Да, «Последняя гимназия». Её легко прочесть, она есть в Сети. Там всякие ужасы, какие-то малолетние проститутки, которых тайком проводят, они беременеют, детей там бросают в Обводный канал, там восстание в ШКИДе — с помощью самодельных пистолетов «воспитанники» отстреливаются от милиции.
Например, в «Дневнике Кости Рябцева», который вы тоже издавали, это время и детский социум показаны совсем не так «вегетариански».
Ну «Костю Рябцева» я надеюсь ещё переиздать. У меня это в планах — второй раз издать. Потому что к нему исследовательница Оля Виноградова нашла прекрасные, прямо невероятные источники — оказалось, что Розанов Михаил Григорьевич Розанов (1888–1938; псевдоним — Н. Огнёв) — детский писатель. Работал педагогом в Обществе попечения об учащихся детях Бутырского района Москвы, после революции основал первый в Москве детский театр, работал в детских колониях. В 20-х годах входил в группу конструктивистов, затем — в литературную группу «Перевал». Писал рассказы, наиболее известное его произведение — повесть «Дневник Кости Рябцева» (1927). С 1937 года преподавал в Литинституте. действительно использовал очень много подлинных «документов эпохи». Все они найдены, и было бы можно сделать классную книжку.
А не было у вас мысли переиздать продолжение, «Костя Рябцев в вузе»?
Была, была. Это тоже довольно удивительная книжка. Там, вы помните, всё про крах и про то, что для интеллигента новая реальность оставляет только суицид или сумасшедший дом. Да, это мысль такая была, но мало ли у меня было мыслей. Я и самого «Костю» сделать никак не могу. Вообще, в высокой степени готовности сейчас две книжки. Это «Дневник Кости Рябцева» и ещё одна — непонятно кому нужная, кроме родных автора. Был такой писатель и критик Михаил Абрамович Гершензон, известный прежде всего пересказом сказок Джоэля Харриса о дядюшке Римусе и романом о Робин Гуде. Я хочу издать этот роман, он тоже из любимых книг моего детства.

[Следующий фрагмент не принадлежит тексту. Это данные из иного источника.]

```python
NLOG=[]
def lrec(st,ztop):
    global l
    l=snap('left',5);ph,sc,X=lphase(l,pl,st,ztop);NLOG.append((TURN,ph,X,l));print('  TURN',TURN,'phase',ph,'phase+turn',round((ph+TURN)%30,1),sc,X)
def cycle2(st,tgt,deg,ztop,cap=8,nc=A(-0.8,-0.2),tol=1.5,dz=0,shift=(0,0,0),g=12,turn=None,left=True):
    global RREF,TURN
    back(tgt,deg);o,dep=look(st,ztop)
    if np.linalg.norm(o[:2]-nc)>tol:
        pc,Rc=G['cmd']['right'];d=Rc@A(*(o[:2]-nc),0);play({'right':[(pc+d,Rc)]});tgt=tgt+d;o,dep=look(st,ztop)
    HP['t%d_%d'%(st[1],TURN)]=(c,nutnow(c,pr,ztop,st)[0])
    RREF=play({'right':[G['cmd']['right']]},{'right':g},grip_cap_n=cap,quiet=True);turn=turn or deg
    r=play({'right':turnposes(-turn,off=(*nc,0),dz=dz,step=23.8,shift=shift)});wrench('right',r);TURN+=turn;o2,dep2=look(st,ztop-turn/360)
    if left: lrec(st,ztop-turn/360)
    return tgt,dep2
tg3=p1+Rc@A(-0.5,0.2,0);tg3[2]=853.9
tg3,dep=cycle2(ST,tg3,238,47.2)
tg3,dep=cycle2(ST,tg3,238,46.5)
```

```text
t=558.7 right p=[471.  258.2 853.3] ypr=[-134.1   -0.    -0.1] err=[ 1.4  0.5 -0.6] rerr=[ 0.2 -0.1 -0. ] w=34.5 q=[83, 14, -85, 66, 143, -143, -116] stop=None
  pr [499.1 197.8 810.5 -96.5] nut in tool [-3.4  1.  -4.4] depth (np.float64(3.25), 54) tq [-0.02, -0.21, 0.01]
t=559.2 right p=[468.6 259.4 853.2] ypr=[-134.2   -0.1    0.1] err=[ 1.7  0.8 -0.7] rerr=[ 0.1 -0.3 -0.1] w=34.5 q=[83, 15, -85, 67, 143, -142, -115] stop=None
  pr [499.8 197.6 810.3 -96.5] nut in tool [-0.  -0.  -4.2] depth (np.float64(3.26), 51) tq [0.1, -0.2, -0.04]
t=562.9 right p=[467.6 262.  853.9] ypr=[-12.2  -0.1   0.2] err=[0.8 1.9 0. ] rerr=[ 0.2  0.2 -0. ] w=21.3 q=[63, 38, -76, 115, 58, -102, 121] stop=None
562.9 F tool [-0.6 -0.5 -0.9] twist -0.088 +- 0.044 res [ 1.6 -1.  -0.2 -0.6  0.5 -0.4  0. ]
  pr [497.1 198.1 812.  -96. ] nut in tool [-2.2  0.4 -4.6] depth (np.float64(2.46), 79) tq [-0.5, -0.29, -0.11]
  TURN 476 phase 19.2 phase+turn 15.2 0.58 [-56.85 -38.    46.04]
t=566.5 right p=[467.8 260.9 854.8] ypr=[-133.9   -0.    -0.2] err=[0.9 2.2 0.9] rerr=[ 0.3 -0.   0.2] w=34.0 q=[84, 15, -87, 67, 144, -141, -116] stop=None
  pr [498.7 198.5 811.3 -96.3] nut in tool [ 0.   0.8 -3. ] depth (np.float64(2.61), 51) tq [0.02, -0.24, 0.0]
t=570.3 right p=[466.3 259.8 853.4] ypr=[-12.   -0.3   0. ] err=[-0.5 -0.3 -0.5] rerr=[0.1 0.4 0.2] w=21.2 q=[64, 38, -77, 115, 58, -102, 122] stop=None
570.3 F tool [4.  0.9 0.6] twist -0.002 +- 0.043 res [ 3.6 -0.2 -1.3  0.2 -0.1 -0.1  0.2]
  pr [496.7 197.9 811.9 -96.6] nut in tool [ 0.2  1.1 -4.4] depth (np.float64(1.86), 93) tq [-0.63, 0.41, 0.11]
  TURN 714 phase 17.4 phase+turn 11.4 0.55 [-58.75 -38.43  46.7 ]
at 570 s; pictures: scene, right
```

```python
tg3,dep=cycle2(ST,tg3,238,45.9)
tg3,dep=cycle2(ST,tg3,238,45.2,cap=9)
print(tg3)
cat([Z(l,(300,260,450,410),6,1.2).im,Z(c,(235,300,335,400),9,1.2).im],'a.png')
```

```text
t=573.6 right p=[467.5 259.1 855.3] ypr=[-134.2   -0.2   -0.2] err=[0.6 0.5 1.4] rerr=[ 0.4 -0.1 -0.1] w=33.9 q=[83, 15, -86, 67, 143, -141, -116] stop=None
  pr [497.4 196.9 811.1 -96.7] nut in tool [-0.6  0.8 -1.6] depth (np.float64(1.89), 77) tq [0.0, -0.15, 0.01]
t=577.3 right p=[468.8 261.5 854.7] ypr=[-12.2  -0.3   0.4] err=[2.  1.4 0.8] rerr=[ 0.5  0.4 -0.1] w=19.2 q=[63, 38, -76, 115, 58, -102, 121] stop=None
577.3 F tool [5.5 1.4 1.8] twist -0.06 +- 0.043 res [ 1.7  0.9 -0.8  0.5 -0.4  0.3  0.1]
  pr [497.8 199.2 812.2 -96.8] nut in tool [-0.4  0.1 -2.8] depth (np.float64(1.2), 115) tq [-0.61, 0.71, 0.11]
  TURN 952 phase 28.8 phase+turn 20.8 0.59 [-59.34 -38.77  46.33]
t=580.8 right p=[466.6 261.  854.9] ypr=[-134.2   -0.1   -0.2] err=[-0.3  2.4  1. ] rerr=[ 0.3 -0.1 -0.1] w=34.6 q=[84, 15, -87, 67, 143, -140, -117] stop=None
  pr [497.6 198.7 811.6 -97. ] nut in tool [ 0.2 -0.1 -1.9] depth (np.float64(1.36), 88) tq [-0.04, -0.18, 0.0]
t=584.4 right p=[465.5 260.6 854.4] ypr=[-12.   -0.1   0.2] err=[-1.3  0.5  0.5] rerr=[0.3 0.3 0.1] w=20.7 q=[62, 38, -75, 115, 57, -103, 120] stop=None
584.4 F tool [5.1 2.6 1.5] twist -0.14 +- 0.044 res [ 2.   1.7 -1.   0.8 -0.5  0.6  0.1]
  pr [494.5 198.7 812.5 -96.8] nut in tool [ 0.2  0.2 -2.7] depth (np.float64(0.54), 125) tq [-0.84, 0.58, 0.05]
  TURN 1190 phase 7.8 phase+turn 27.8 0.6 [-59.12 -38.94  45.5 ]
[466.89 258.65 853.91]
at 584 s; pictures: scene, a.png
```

У Гершензона сложная судьба. Он был совершенно советский-советский литературный функционер, а потом пошёл на фронт, в ополчение, в 1941 году, в «писательскую роту» и через год погиб. И он каждый день писал письмо жене, письма эти сохранились. И очерки. Частично, например, они использованы в известном спектакле на Таганке — «Павшие и живые». В общем, я хочу сделать книжку, куда входили бы «Робин Гуд», биографический рассказ о советском писателе Гершензоне и подборка военных писем и очерков о московском писательском ополчении. Это странно, части друг к другу не прирастают — но вот две книжки, которые я хотел бы доделать.